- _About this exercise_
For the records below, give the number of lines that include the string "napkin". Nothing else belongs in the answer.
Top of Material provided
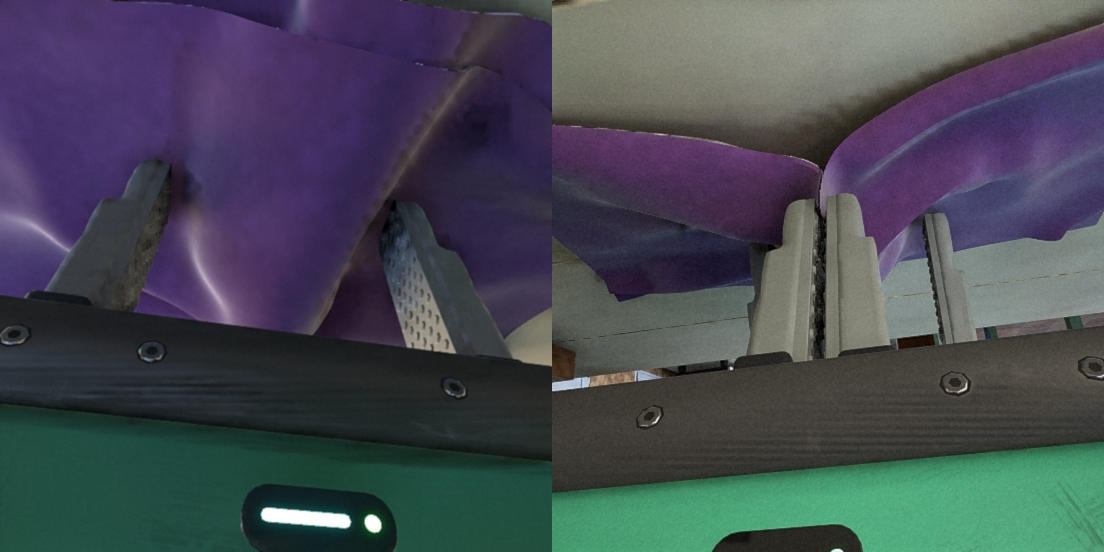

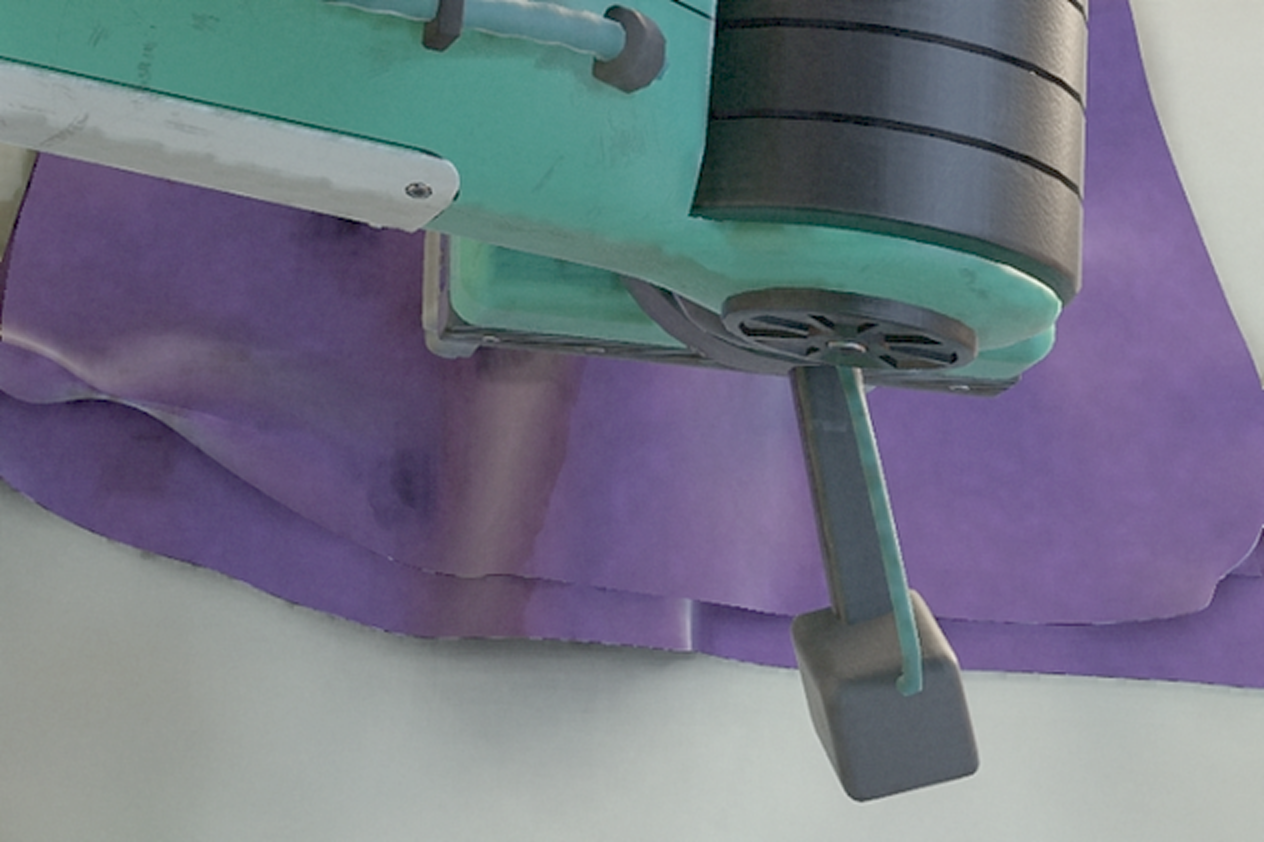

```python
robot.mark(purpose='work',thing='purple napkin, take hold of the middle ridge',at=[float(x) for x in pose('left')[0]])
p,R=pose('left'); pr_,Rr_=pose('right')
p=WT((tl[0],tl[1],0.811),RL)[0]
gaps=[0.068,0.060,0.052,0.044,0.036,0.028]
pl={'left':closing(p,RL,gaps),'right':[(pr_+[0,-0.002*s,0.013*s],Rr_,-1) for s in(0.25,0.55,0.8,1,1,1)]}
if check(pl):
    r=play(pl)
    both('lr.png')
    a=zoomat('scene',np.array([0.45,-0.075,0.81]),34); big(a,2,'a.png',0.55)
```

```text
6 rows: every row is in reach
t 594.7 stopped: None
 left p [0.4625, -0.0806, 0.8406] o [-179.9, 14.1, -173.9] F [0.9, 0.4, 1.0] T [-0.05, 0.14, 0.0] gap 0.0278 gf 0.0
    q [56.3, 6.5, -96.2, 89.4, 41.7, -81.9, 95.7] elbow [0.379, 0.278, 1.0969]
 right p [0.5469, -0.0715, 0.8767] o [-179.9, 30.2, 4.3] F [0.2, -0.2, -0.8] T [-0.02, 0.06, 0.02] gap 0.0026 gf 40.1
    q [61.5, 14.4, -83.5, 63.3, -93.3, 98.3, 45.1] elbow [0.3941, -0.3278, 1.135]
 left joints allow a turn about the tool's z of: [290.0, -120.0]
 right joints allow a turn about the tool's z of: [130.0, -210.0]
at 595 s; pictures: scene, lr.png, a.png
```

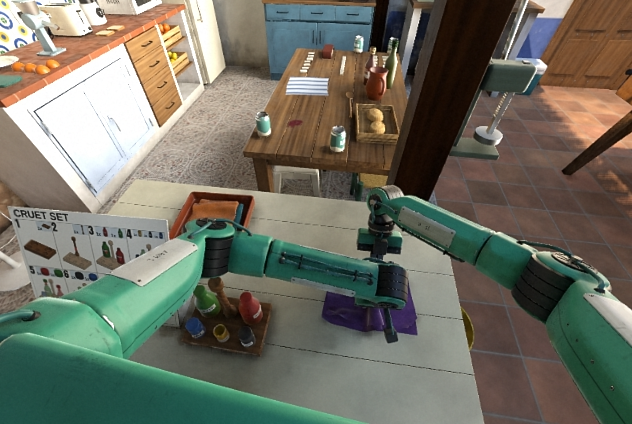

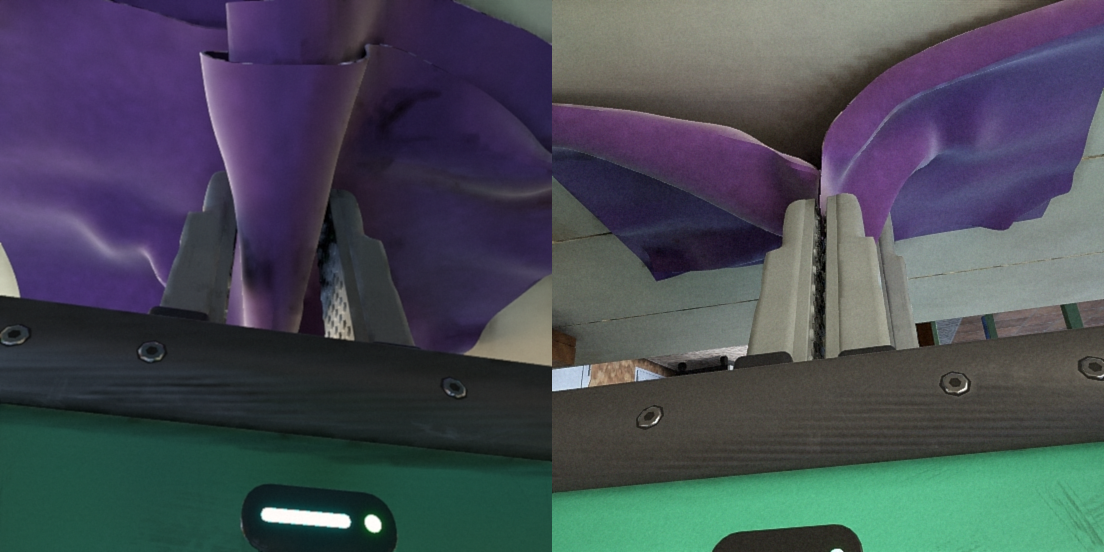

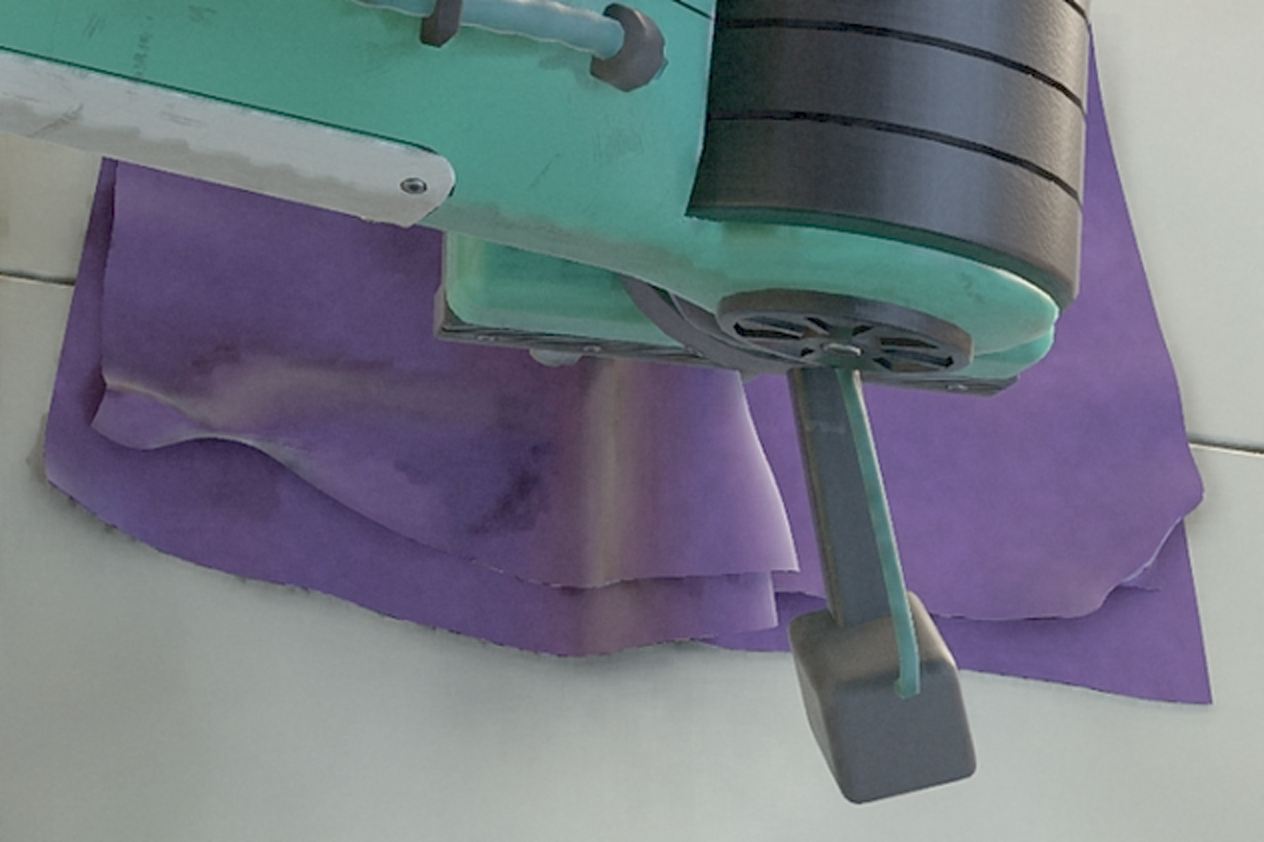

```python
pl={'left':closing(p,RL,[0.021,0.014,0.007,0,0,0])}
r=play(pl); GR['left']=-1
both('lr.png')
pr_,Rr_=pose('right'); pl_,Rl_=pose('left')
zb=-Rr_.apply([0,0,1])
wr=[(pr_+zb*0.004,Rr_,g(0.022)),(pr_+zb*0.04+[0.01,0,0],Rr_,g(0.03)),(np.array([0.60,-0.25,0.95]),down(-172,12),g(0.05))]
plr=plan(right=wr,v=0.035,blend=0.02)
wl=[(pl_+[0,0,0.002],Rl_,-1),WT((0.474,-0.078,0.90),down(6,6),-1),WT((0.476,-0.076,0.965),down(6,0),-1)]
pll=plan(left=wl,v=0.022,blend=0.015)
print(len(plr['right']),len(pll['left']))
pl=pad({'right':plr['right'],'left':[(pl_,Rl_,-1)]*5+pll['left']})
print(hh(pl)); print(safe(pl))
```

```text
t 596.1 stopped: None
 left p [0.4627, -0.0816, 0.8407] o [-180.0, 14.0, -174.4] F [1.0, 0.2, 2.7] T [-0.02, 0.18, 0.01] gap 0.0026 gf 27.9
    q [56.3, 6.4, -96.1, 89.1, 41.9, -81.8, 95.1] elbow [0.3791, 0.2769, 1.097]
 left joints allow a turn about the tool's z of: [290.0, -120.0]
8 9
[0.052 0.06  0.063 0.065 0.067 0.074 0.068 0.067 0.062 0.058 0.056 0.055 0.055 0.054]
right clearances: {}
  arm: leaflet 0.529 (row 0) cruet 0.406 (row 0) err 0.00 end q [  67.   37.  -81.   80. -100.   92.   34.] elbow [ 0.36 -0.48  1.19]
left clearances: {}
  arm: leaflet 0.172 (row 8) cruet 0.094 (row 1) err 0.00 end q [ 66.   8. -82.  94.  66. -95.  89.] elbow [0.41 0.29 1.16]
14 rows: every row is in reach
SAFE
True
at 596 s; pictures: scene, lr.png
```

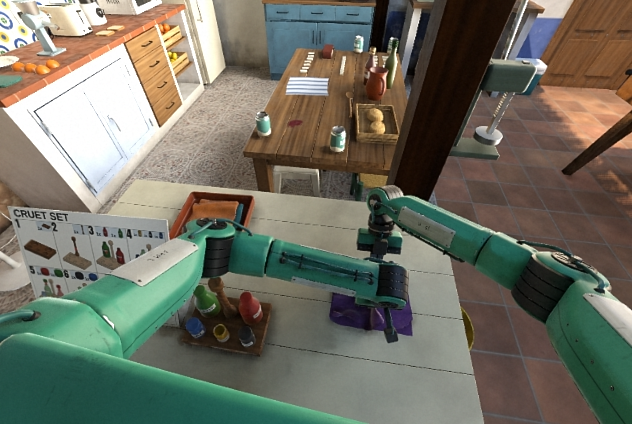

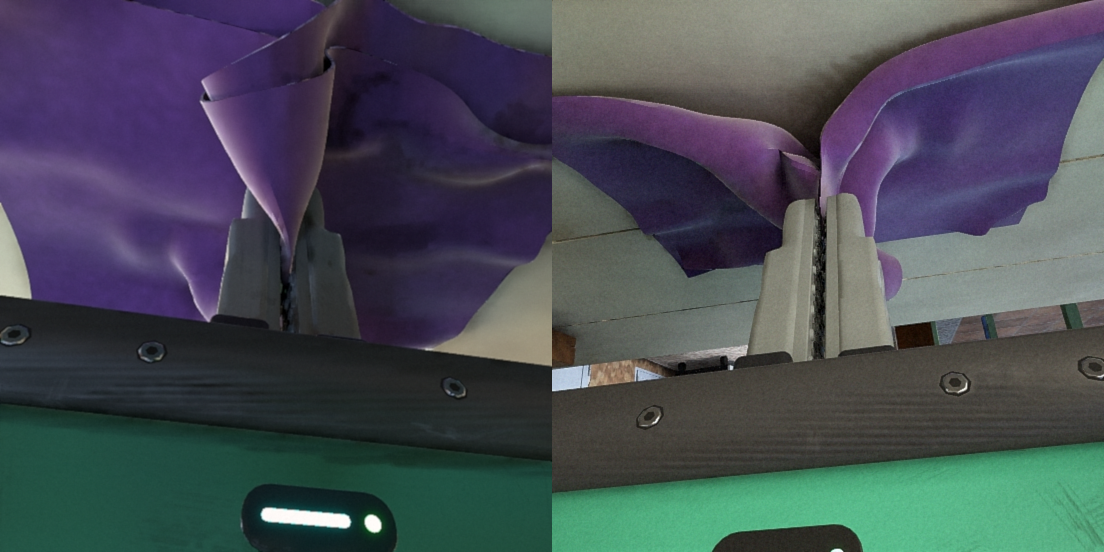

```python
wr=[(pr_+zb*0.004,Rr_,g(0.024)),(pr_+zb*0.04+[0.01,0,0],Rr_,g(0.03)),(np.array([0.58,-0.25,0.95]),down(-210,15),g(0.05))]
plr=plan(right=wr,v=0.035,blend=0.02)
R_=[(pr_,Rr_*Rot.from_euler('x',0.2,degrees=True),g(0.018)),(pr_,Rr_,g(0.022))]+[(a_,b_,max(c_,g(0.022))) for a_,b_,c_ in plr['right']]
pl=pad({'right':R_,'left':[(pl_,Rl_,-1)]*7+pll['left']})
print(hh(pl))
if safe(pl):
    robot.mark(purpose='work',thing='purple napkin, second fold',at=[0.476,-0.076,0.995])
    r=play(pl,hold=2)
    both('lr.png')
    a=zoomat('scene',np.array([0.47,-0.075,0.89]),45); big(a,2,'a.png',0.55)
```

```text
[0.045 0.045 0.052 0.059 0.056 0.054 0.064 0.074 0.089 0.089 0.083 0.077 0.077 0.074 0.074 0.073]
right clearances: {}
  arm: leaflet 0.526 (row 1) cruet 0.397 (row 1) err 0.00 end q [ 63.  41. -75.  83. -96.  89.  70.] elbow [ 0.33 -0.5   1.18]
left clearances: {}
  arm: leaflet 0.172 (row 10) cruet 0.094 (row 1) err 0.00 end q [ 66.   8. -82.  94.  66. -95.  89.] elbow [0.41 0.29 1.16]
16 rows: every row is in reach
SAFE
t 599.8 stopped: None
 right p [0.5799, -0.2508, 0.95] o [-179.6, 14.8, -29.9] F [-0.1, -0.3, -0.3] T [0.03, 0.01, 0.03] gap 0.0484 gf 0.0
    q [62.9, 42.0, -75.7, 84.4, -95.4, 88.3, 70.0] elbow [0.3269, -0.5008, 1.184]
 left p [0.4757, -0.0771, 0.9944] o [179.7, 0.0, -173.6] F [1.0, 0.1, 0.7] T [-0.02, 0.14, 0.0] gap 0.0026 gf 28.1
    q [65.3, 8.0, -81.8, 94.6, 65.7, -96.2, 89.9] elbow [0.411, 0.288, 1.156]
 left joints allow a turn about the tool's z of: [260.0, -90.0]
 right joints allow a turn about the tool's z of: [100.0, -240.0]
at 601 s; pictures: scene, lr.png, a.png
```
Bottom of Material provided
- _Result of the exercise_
2